A couple of things worth calling out so you don't go looking for them:

HRV is in now — this section used to say it never would be. WHOOP builds recovery on heart-rate variability, the beat-to-beat timing, and for a long time it looked like the band never handed that over. It turns out the R-R intervals are sitting right there in the 1 Hz historical (V24) records; they just don't ride the live stream, so the backend re-decodes them from the raw bytes off the request path and feeds them in. hrv.ts does the time- and frequency-domain measures, recovery.ts turns nightly ln-RMSSD into a recovery z-score, and readiness is now an HRV-led composite. It's labelled beta because recovering the field from the bytes is empirical — but it's the real beat-to-beat signal, the same substrate WHOOP uses.

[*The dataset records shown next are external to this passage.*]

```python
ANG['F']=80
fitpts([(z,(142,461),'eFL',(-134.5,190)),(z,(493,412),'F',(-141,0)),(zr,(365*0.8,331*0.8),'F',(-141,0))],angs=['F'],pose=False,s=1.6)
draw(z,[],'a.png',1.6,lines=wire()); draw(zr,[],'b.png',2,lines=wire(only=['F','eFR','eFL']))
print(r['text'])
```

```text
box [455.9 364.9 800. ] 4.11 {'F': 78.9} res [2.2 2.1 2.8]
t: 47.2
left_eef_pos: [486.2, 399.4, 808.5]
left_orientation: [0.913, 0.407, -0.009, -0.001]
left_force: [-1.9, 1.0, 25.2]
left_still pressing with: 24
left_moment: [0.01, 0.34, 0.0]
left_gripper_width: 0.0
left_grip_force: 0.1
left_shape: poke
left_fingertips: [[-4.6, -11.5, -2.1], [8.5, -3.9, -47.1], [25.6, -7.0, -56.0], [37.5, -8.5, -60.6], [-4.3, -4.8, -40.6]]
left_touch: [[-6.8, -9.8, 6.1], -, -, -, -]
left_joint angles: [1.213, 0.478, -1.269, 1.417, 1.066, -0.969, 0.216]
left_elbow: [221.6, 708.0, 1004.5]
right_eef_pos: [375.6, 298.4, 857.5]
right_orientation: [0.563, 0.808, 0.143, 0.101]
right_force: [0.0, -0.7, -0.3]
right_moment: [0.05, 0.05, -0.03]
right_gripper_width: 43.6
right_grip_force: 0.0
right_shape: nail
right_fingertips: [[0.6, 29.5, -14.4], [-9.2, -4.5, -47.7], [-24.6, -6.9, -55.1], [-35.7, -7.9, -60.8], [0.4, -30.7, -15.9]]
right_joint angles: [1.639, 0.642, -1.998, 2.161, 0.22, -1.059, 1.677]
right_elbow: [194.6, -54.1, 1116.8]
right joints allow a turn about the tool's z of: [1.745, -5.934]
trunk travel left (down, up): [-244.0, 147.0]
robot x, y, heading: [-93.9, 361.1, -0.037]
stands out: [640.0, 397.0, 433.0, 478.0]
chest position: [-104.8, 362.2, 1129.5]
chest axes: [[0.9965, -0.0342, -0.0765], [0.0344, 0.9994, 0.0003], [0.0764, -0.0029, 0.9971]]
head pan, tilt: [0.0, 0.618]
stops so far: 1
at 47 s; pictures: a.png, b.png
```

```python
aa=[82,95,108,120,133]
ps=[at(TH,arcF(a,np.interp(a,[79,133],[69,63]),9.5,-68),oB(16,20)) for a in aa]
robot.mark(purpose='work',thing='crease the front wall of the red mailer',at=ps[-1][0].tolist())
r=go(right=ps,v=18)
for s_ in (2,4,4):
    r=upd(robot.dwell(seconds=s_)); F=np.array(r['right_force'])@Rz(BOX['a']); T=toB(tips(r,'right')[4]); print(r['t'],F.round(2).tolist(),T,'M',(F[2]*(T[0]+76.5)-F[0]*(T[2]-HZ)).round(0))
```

Max heart rate falls back gracefully: a real measured peak from your workouts if I've seen one, otherwise the highest I've observed, otherwise Tanaka 208 − 0.7·age (more accurate than the old 220 − age), otherwise 190. The worse the source, the lower the confidence on anything that depends on it.

Tests

It's all pure functions. No clock, no randomness, no network, no database. Same input, same output, every time. Which means the tests are just fixtures in and assertions out, no mocking anything.

npm test          # runs every module's test block
npm run typecheck

If you want to add a metric

Write a function that takes minutes (or history) plus the baseline and profile, and returns a Metric<YourThing>. Keep it pure, no side effects. Derive the confidence from coverage and completeness like the others do, and return null with 0 confidence when you don't have the inputs. Put the name of the method you used in a comment so the next person can check your work. And if your idea needs a signal the band genuinely doesn't expose, it doesn't belong here, that's the line.